Thursday, February 26, 2009

The Fourth Estate Sale

We all remember the three branches of government from civics class: Executive, Legislative, Judicial. The press, or media as they're known today, have long been referred to as the Fourth Estate.

Collectively, the Fourth Estate are not doing well.

Anyone familiar with print, broadcast, or internet news knows that it's advertising revenue that makes reporting possible. The proliferation of communication media and the global economic slump have combined to divide a smaller pie of advertising dollars into more pieces. Major U.S. daily newspapers, some a century old, are shutting down operations. Magazines are going out of business.

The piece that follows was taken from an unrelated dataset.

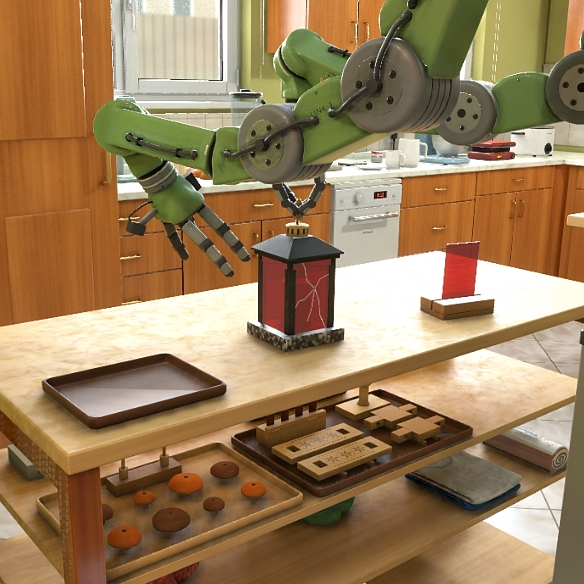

Broadcast television and radio outlets are cutting staff. Internet advertisers report disappointing returns on their investments.

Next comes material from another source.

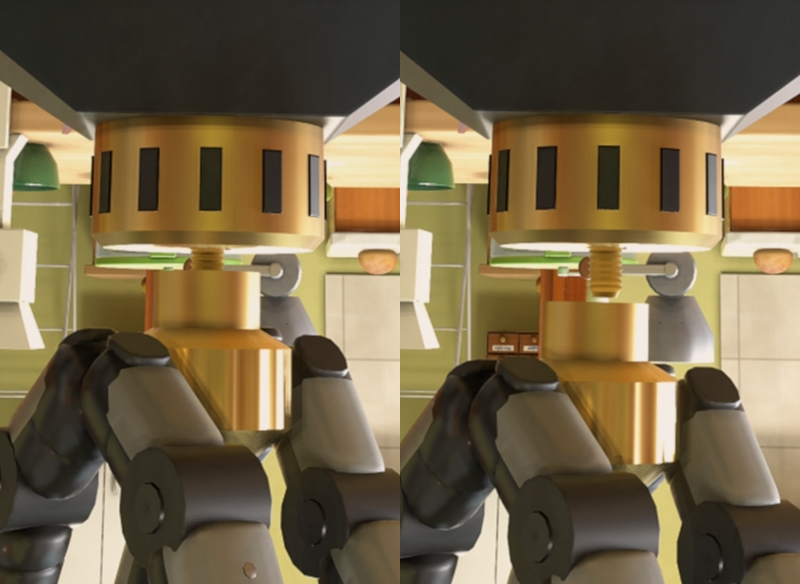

Some of this, perhaps, is the normal ebb-and-flow of cyclical markets.

What concerns me, however, is that as news gathering institutions scramble to find a delivery model that allows them to survive, we have dwindling reporting capacity and a rapidly growing government monolith. Without the scrutiny of an active press/media, how are the people to keep the government in check? It's like going into the African veldt with a .500 Nitro Express or .375 H&H, only to find it's become a .22 when the Cape Buffalo start charging.

It's definitely a time for each of us to be vigilant in monitoring government and in disseminating news to one another, as there are fewer who can do it for us.